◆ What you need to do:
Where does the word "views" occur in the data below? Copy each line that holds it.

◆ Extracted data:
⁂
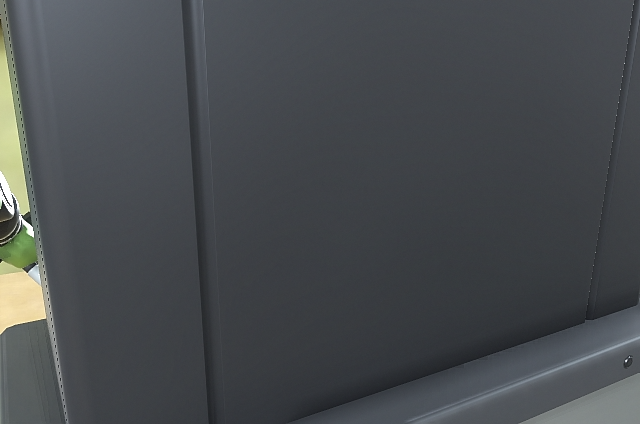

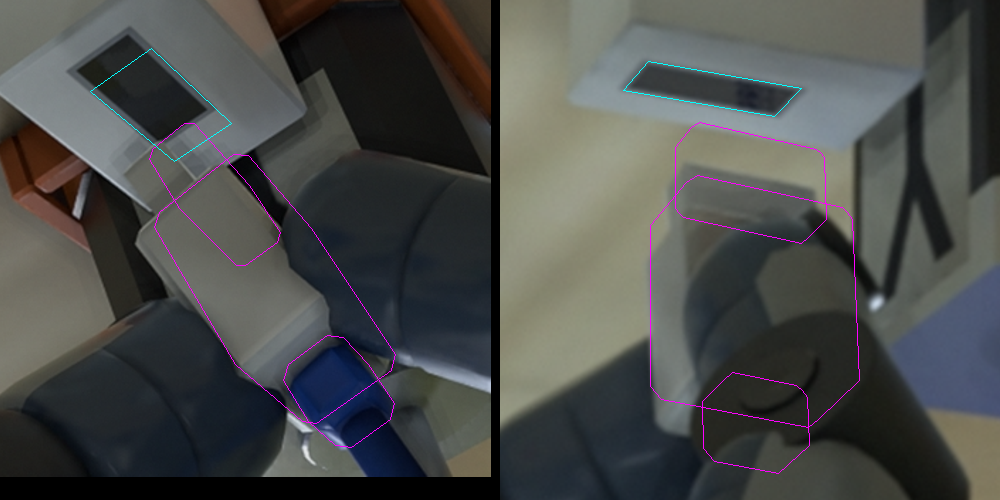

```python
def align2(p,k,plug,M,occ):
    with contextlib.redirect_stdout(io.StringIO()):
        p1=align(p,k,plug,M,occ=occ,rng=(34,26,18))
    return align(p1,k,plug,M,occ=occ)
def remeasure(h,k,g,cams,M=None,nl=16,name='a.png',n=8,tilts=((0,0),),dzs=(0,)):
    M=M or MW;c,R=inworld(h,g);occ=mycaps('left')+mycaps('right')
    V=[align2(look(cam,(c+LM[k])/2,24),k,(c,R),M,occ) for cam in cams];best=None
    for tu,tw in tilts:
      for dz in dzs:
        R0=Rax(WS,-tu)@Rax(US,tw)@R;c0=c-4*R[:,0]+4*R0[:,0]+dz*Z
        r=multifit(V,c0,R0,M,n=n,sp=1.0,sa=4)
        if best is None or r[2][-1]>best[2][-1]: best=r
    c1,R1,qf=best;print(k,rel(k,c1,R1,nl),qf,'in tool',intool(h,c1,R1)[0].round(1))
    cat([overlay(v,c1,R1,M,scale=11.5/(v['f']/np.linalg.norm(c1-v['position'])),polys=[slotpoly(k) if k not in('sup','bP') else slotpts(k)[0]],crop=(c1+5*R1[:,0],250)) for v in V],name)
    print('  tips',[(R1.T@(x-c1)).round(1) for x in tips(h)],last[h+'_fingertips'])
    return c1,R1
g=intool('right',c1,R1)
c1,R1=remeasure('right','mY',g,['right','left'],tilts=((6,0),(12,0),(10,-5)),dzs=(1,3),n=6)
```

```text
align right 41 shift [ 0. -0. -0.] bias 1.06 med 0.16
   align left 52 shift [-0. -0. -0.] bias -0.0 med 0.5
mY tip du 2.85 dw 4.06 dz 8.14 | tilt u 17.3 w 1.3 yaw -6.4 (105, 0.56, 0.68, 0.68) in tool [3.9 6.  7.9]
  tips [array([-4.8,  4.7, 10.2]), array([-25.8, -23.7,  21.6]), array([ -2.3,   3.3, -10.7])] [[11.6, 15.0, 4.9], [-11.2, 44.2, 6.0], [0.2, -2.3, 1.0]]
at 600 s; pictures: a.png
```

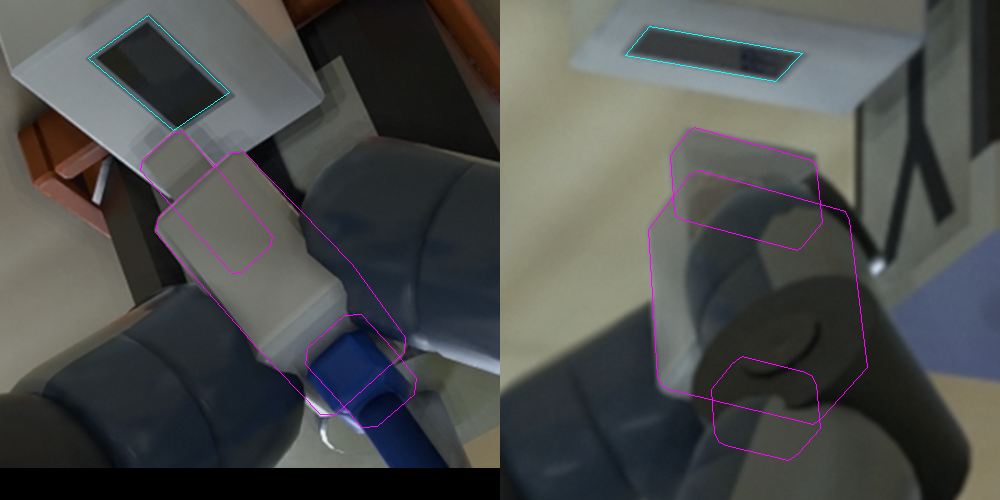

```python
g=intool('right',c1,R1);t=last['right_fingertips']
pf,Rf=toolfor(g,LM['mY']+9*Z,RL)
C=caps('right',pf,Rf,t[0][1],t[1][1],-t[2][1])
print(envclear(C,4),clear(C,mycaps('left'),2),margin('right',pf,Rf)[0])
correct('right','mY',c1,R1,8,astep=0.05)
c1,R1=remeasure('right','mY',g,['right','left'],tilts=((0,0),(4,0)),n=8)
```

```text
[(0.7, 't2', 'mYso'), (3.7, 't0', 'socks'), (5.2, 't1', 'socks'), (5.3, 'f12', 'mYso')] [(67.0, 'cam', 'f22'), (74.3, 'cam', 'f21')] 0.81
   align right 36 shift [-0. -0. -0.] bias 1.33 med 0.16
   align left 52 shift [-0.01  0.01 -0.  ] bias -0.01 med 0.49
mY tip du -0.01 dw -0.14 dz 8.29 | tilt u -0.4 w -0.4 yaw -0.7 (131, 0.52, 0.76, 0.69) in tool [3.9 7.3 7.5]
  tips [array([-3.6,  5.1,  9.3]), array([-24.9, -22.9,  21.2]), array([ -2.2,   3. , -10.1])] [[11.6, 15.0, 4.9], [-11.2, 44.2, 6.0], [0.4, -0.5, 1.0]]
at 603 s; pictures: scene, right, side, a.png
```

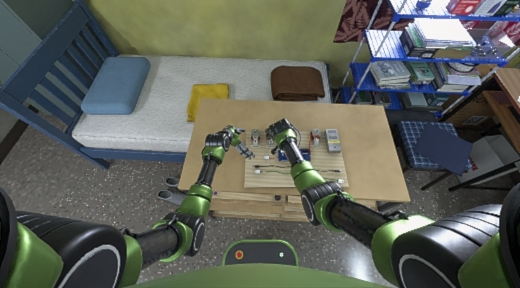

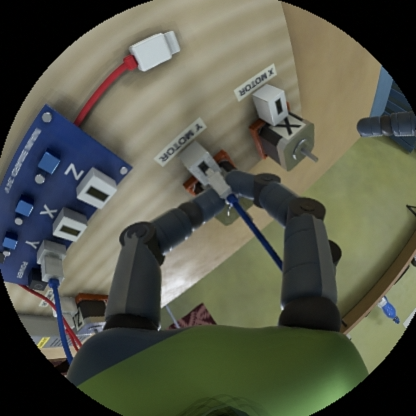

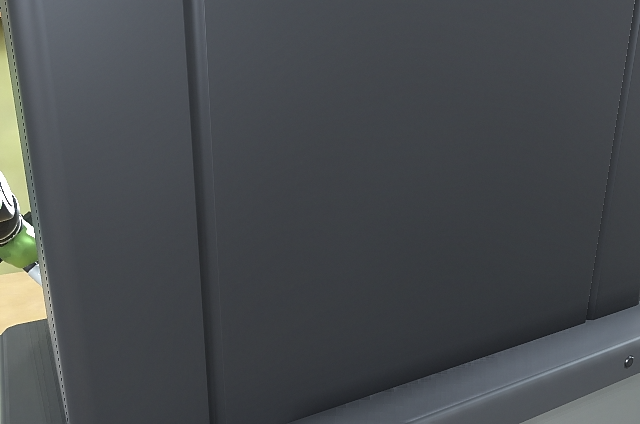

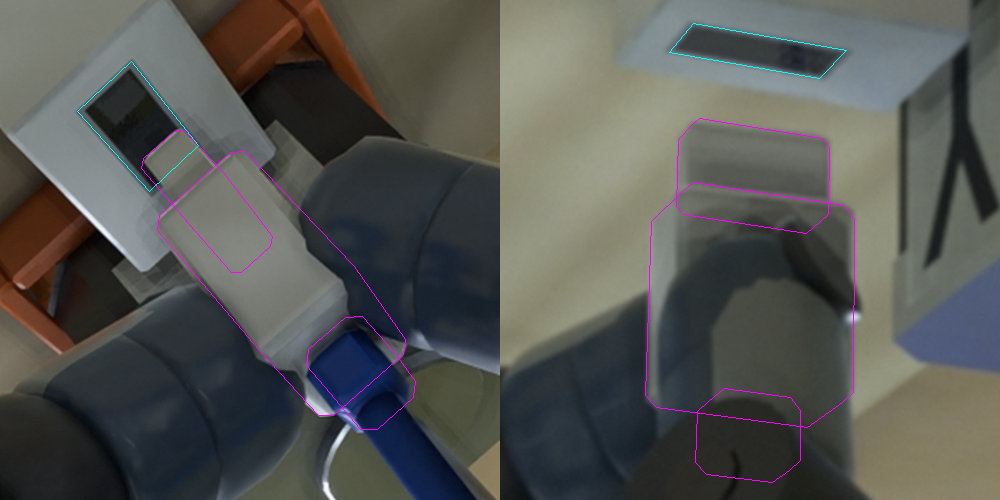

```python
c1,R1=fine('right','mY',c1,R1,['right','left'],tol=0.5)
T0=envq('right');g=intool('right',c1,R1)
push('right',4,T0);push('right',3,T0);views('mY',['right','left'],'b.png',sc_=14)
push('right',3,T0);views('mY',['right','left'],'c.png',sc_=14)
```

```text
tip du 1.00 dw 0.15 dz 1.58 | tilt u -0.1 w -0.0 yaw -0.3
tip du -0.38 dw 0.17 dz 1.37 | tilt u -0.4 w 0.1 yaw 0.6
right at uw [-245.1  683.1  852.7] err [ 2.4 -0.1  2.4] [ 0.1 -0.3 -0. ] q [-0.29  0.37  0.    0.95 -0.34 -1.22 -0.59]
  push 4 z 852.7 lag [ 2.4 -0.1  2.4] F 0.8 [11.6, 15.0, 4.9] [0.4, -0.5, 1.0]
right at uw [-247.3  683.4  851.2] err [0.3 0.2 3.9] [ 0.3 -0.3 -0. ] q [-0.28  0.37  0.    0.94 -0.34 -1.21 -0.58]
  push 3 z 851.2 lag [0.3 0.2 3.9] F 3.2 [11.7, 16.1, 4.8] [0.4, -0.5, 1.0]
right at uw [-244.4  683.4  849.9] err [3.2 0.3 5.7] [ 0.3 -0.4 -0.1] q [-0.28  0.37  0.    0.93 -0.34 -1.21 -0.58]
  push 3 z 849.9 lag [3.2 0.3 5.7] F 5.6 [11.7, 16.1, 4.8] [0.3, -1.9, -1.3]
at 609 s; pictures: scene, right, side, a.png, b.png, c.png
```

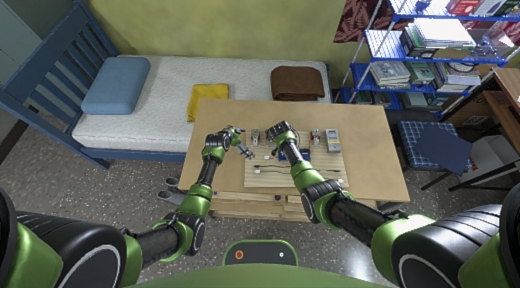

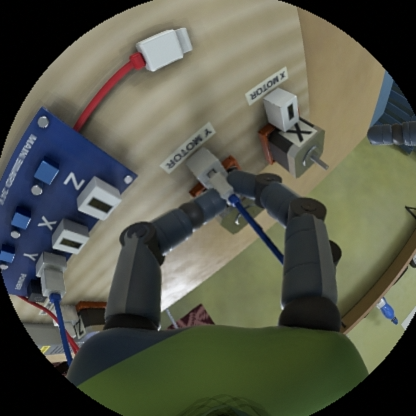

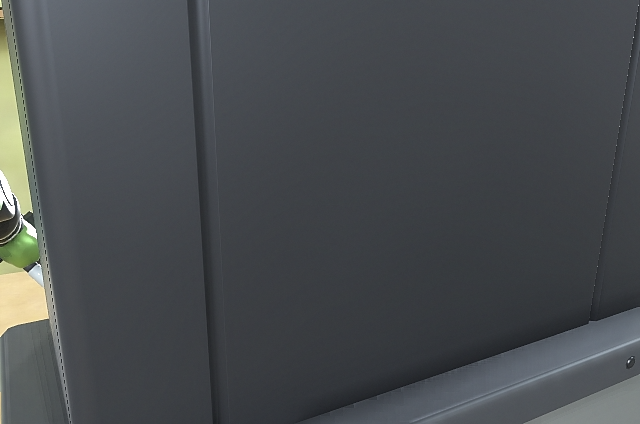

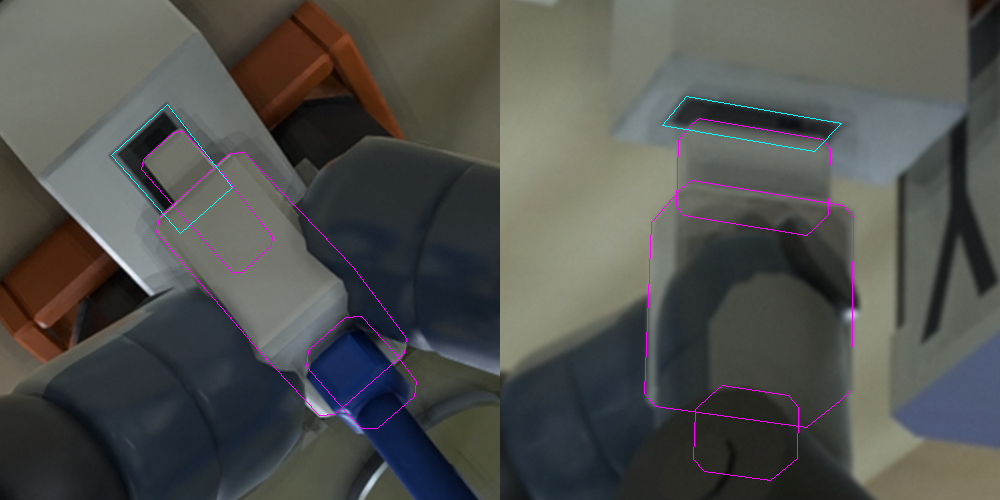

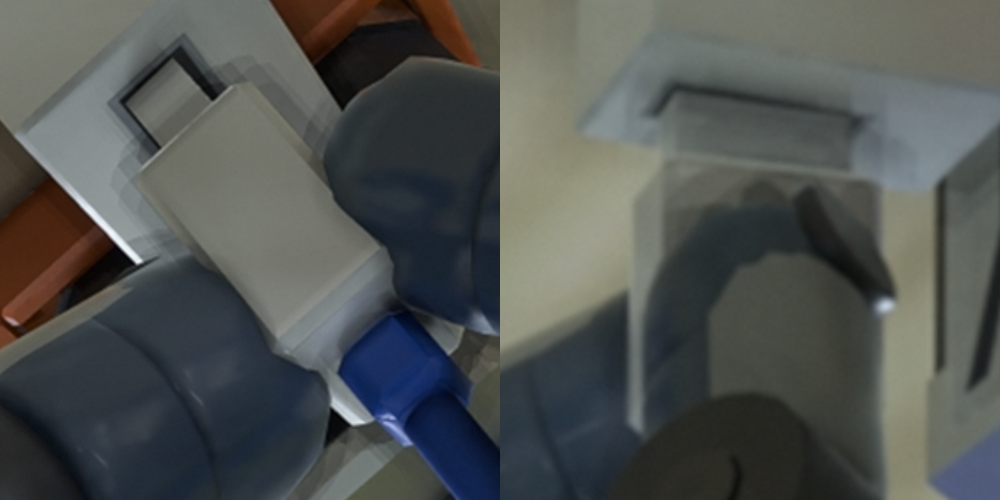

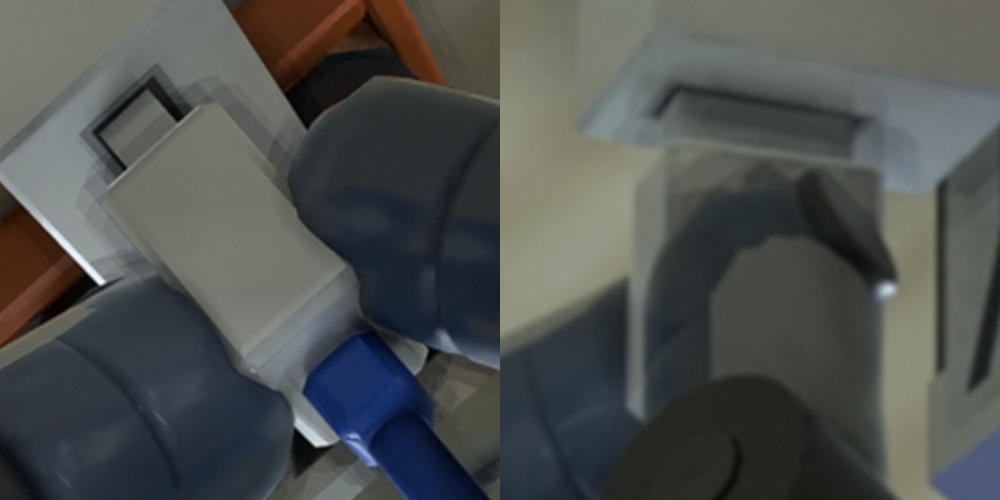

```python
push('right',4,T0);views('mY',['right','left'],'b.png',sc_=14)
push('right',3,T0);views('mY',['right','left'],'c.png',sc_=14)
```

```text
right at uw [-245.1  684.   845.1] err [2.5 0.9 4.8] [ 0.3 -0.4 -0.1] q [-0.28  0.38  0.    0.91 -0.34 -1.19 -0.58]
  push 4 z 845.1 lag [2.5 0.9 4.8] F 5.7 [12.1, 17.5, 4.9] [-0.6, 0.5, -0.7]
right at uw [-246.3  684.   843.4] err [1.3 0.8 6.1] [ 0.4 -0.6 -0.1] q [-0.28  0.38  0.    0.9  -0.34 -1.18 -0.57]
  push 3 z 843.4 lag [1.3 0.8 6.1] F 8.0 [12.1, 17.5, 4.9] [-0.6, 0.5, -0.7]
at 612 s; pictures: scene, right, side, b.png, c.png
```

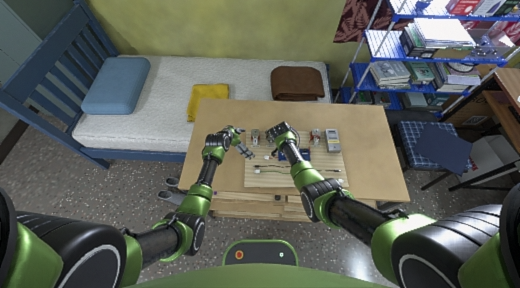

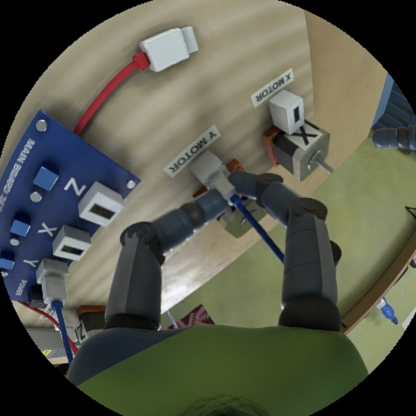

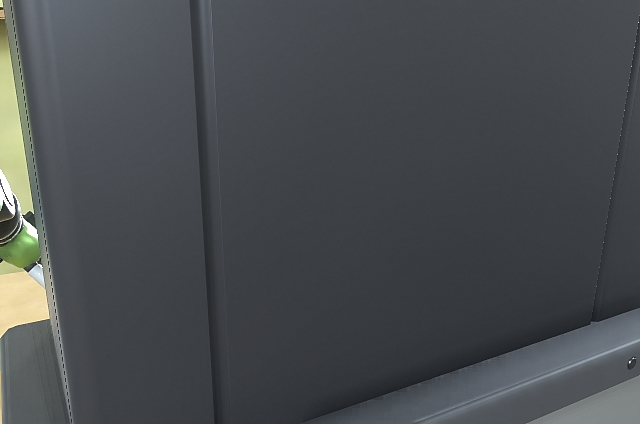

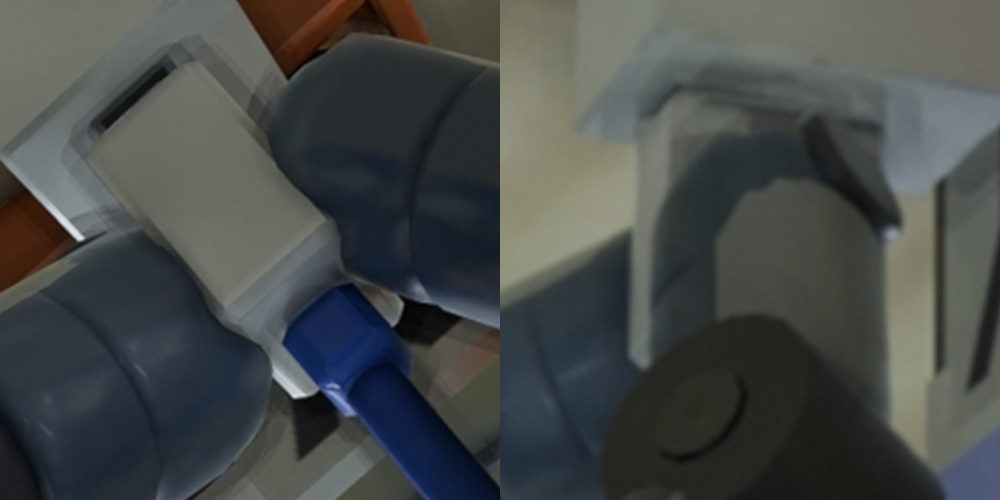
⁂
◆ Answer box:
push('right',4,T0);push('right',3,T0);views('mY',['right','left'],'b.png',sc_=14)
push('right',3,T0);views('mY',['right','left'],'c.png',sc_=14)
push('right',4,T0);views('mY',['right','left'],'b.png',sc_=14)
push('right',3,T0);views('mY',['right','left'],'c.png',sc_=14)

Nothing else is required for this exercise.